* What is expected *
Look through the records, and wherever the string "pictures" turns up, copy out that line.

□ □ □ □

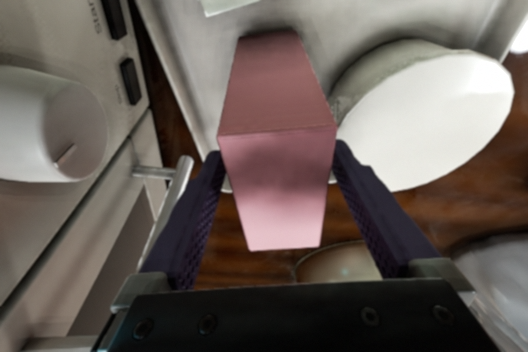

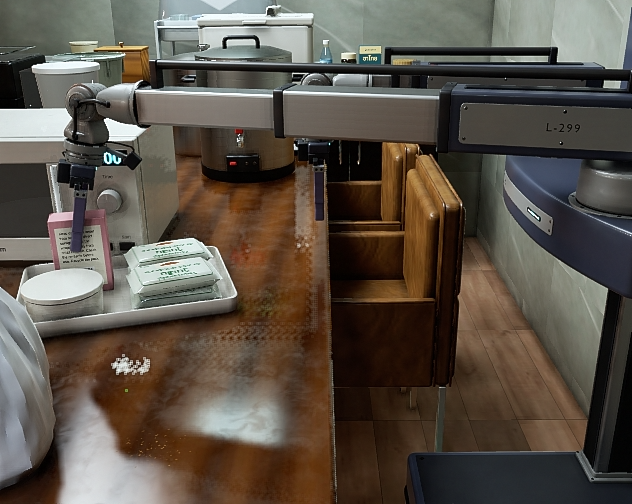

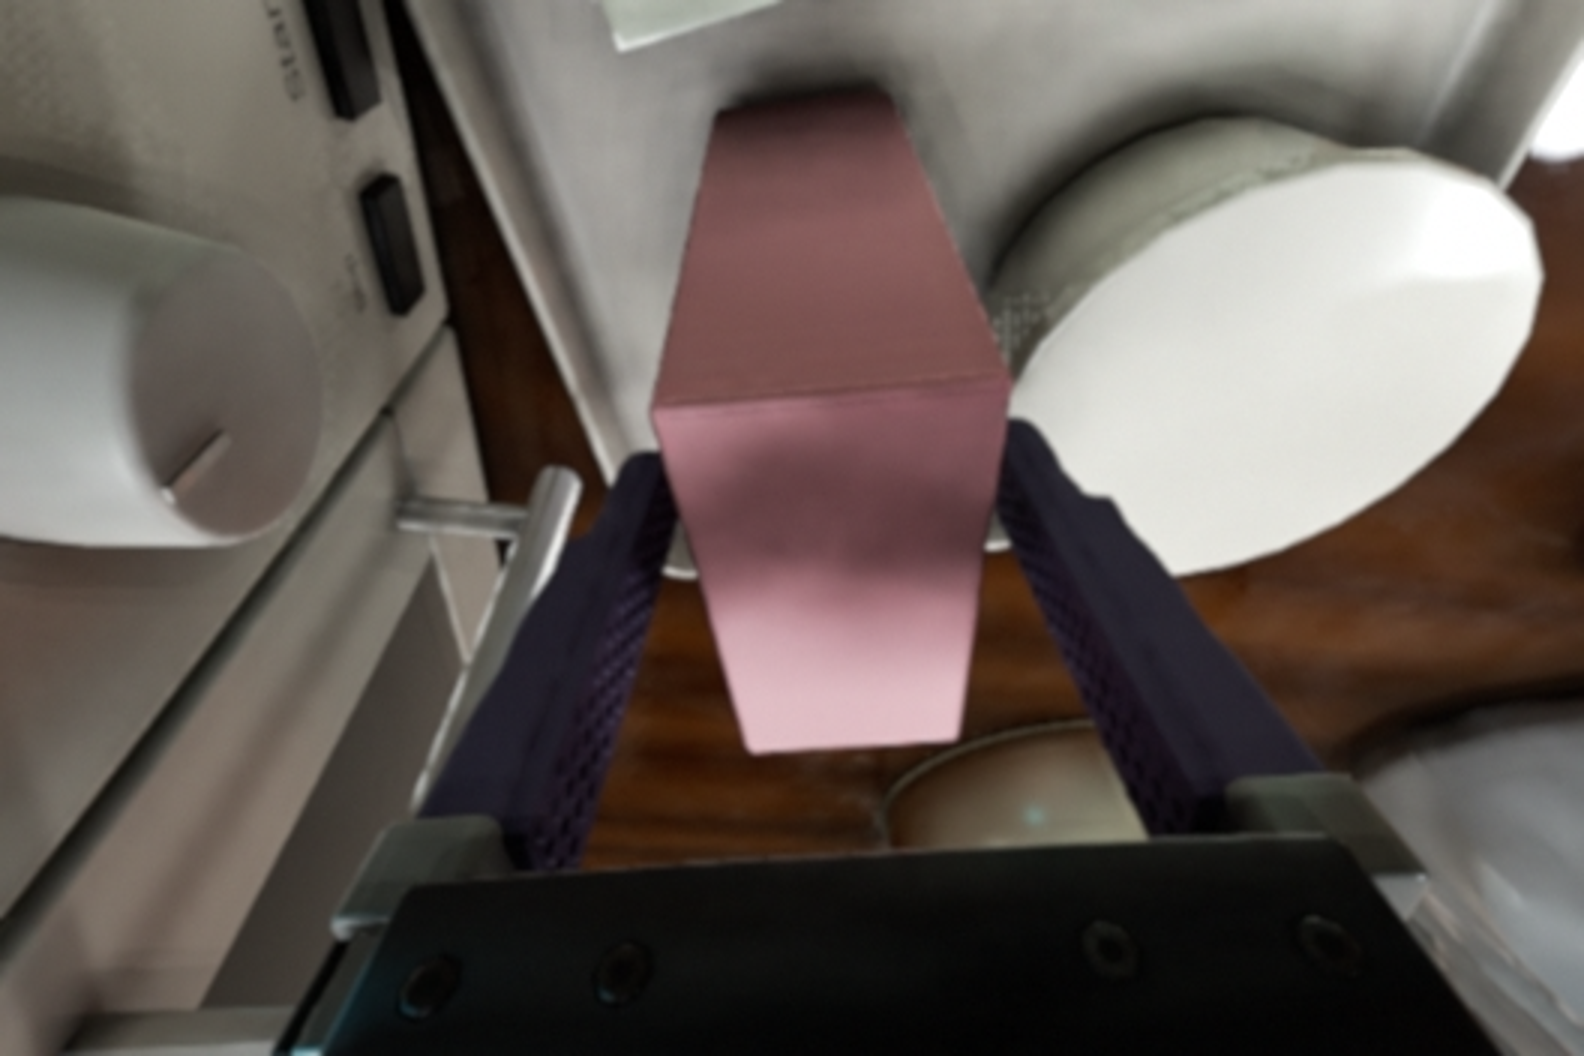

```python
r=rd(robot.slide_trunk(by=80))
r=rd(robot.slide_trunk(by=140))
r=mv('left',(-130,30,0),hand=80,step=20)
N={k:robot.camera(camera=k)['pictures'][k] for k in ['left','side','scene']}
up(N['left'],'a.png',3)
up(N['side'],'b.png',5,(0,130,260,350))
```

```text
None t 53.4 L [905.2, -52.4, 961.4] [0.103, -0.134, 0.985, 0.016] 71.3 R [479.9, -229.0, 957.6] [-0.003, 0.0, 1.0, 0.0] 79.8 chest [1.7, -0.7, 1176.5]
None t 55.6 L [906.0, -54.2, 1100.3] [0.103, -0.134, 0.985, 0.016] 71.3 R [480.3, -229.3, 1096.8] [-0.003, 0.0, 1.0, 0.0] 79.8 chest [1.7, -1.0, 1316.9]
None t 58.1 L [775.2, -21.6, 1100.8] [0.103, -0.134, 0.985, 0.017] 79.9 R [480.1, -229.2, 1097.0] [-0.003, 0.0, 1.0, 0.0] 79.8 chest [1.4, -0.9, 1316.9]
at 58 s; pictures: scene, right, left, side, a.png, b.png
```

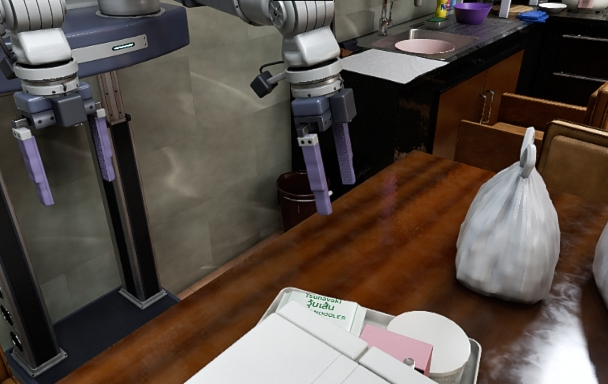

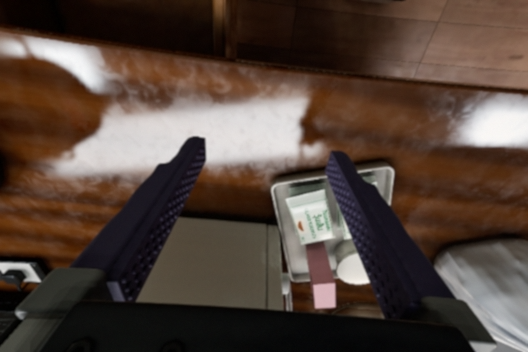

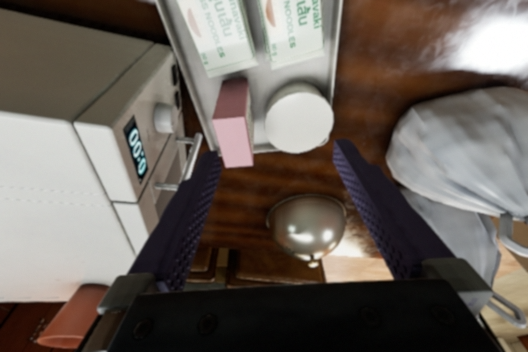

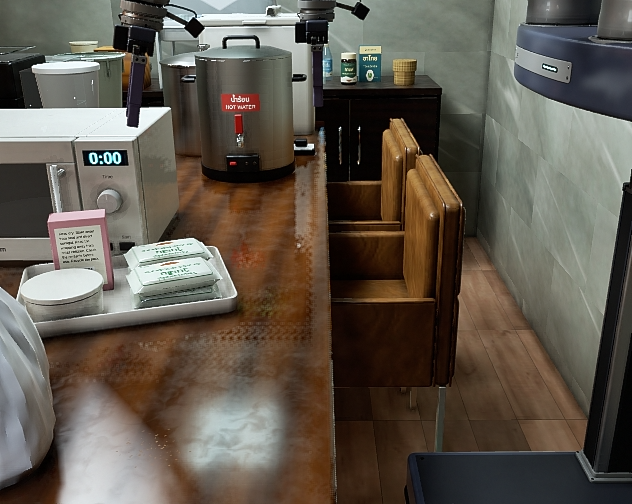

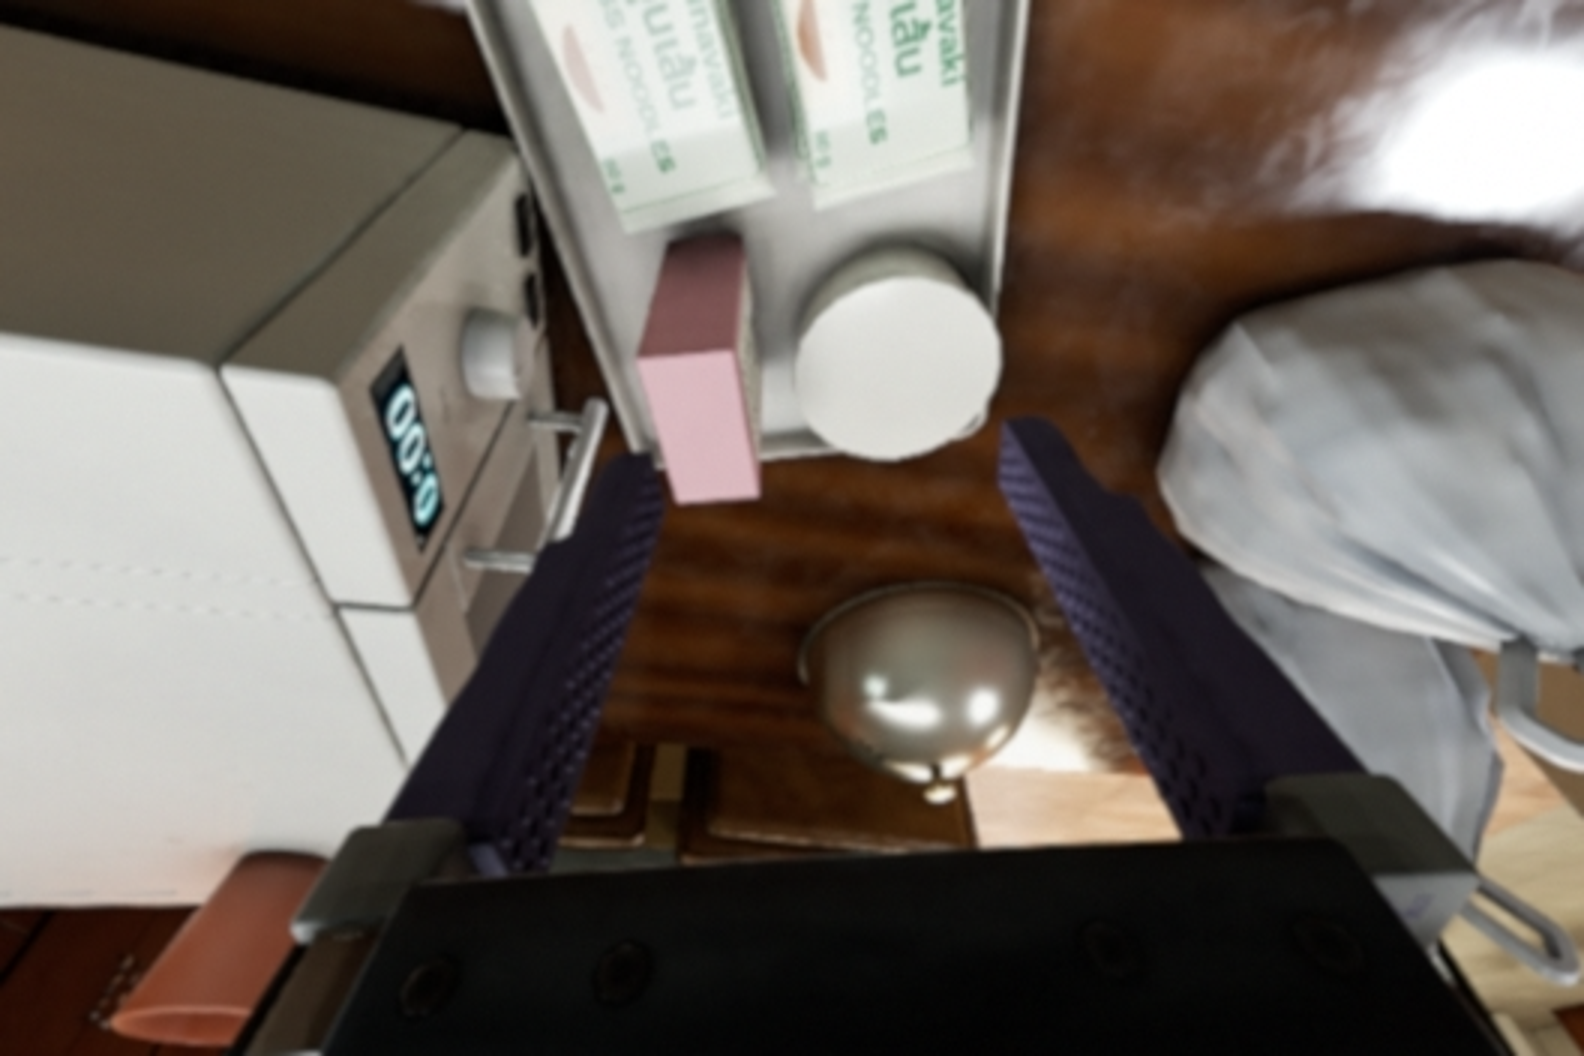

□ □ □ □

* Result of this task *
N={k:robot.camera(camera=k)['pictures'][k] for k in ['left','side','scene']}
at 58 s; pictures: scene, right, left, side, a.png, b.png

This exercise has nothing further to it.